Красивое лицо мамы бесстрастно. Ее изогнутые губы расслаблены, а большие и обычно выразительные глаза сейчас тусклые и непроницаемые.
— Что должно произойти? — шепчет миссис Гейлорд.
— Черт его знает, — отвечает ее муж.
Моя мать не обращает на них внимания.
— Духи! — восклицает она. — Используйте меня как проводника. Я открыта для вас!
У миссис Гейлорд вырывается еще один нервный смешок, но остальные молчат.
— Уолтер, здесь твоя мама, и она очень хочет поговорить с тобой, — продолжает мадам Ван Хаусен чуть тише.
Миссис Кармайкл всхлипывает, и мое сердце болезненно сжимается.
Чувствовать эмоции других людей — одновременно и дар, и проклятие. Если бы я знала, как отключить это свое умение, так бы и поступила. Но я не знаю. И видит Бог, спросить не у кого.
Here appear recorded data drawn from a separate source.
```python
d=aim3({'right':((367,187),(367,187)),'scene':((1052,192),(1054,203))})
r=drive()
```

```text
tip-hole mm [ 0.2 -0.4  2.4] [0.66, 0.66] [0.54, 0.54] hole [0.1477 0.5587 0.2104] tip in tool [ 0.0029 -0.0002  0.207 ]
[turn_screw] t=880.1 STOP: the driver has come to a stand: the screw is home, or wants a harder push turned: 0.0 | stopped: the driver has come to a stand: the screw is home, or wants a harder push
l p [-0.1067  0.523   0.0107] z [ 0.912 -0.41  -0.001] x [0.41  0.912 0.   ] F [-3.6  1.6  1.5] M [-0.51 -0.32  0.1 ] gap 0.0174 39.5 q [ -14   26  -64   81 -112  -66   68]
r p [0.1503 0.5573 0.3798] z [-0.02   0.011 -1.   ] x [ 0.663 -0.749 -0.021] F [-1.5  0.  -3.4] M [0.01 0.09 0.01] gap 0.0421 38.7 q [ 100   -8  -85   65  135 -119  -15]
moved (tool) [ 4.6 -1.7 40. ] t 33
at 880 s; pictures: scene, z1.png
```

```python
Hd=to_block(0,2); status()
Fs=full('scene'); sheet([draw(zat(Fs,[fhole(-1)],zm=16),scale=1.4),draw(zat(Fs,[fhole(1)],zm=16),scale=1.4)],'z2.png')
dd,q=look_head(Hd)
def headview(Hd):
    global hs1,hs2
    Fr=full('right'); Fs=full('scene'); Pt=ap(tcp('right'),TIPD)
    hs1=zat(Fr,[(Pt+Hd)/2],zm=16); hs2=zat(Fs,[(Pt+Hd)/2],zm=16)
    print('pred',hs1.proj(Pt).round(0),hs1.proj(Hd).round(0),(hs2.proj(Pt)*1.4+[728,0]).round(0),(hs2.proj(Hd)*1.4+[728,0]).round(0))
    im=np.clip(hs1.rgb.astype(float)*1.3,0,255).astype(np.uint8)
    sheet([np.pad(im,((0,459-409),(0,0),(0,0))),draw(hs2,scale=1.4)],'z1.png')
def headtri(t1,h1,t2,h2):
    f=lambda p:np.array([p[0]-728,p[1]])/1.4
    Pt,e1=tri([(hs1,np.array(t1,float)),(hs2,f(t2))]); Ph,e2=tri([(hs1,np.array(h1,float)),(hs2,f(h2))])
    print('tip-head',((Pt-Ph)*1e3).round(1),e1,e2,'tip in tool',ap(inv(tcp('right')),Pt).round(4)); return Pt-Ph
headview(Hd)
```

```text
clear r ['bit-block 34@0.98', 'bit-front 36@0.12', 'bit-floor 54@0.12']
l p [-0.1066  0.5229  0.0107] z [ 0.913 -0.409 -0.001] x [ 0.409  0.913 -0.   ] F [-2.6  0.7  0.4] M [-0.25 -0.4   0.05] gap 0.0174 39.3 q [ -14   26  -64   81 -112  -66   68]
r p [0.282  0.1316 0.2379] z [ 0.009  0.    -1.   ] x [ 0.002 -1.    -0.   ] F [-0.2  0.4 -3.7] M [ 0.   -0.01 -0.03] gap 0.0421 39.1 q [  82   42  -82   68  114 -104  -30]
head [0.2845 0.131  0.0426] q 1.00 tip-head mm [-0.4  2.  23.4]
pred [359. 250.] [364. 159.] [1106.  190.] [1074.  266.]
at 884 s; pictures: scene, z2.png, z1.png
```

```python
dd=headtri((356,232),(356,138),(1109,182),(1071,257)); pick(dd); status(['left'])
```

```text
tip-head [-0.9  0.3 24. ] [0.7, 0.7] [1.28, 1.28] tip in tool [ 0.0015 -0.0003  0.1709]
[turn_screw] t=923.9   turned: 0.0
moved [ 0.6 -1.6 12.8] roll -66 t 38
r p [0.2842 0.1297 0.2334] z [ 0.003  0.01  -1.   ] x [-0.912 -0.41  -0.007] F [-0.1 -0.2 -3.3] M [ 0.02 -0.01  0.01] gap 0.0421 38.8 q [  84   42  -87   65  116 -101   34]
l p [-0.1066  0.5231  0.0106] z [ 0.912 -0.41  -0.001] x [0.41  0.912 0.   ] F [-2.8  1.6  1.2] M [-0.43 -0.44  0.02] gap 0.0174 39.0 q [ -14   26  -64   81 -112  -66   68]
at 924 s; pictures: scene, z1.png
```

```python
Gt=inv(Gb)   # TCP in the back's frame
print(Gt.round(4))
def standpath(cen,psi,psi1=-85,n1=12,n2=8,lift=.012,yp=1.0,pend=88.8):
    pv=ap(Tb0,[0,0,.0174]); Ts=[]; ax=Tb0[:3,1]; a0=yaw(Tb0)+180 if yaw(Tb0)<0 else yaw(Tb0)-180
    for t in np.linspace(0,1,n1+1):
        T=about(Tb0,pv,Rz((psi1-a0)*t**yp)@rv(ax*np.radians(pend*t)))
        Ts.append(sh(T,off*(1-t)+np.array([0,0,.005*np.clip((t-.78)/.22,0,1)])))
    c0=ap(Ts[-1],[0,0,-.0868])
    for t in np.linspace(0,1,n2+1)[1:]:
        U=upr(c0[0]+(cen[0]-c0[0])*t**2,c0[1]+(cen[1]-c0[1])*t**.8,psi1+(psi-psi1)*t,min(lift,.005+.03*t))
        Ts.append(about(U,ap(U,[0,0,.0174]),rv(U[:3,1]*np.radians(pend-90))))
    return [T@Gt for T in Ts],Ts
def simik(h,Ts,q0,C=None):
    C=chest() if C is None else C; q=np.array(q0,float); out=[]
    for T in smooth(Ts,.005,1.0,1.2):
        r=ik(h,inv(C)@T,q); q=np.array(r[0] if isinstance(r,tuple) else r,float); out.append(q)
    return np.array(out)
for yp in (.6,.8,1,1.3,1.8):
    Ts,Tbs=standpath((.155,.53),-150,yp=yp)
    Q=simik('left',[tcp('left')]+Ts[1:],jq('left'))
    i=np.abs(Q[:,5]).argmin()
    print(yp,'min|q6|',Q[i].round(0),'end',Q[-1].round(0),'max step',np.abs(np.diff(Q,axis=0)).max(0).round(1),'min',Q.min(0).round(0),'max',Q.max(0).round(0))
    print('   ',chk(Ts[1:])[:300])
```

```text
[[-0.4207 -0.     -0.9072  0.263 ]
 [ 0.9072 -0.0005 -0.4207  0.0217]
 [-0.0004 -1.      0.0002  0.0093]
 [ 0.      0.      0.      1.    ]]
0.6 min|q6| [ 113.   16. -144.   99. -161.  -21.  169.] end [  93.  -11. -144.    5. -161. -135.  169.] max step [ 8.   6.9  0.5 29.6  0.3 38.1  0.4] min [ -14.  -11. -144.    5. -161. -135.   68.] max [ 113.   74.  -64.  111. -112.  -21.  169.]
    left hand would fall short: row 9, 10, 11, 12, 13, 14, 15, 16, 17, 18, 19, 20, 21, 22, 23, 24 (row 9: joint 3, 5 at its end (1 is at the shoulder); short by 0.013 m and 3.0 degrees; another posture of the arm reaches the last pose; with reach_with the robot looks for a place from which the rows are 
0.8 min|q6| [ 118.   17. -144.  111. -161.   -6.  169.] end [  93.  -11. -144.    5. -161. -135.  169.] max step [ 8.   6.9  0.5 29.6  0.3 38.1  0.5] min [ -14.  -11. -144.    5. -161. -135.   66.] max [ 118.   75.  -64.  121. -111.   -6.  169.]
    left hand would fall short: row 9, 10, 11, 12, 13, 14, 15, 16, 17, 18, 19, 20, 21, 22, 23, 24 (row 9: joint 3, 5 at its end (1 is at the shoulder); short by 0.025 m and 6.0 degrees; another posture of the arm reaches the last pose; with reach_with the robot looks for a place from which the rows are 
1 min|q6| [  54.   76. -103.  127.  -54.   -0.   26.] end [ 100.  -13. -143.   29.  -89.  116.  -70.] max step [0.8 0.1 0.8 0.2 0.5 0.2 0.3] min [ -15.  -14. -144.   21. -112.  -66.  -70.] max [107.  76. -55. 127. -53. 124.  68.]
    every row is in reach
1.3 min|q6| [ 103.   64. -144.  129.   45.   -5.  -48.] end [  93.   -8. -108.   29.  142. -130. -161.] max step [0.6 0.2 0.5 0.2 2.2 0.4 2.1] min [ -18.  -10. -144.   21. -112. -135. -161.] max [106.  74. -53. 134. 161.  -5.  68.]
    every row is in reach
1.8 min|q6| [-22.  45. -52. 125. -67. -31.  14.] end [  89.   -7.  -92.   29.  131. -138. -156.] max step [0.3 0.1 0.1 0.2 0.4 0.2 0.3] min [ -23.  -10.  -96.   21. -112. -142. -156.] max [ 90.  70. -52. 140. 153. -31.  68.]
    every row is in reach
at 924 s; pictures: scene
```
— У вас есть вопросы к сыну?
Голос моей матери тих. Если бы я не знала ее лучше, то подумала бы, что она действительно переживает за миссис Кайрмайкл. Хотя, возможно, так и есть. С мамой никогда нельзя сказать наверняка.
— Спросите его… в порядке ли он и счастлив ли, — говорит пожилая леди прерывающимся от волнения голосом. Ее горе неумолимо, оно тяжким грузом давит на меня, и я с трудом могу дышать.
Внезапно температура падает, и я потрясенно смотрю, как ледяной луч воздуха тянется через всю комнату. Он направляется прямо ко мне, как будто у него есть цель. Проникает в меня, и я чувствую, как он двигается, меняется, захватывает власть… Я в ужасе, хочу кричать, но застываю на месте. Болезненные потоки вырываются из кончиков моих пальцев, и доска начинает дрожать. Мама и Гейлорды отдергивают руки. Глаза Коула расширяются, когда медиатор начинает двигаться.
«МАМА, — буквы под моими онемевшими пальцами складываются в слова, — БОГ НАШ БЛАГ И МИЛОСТИВ».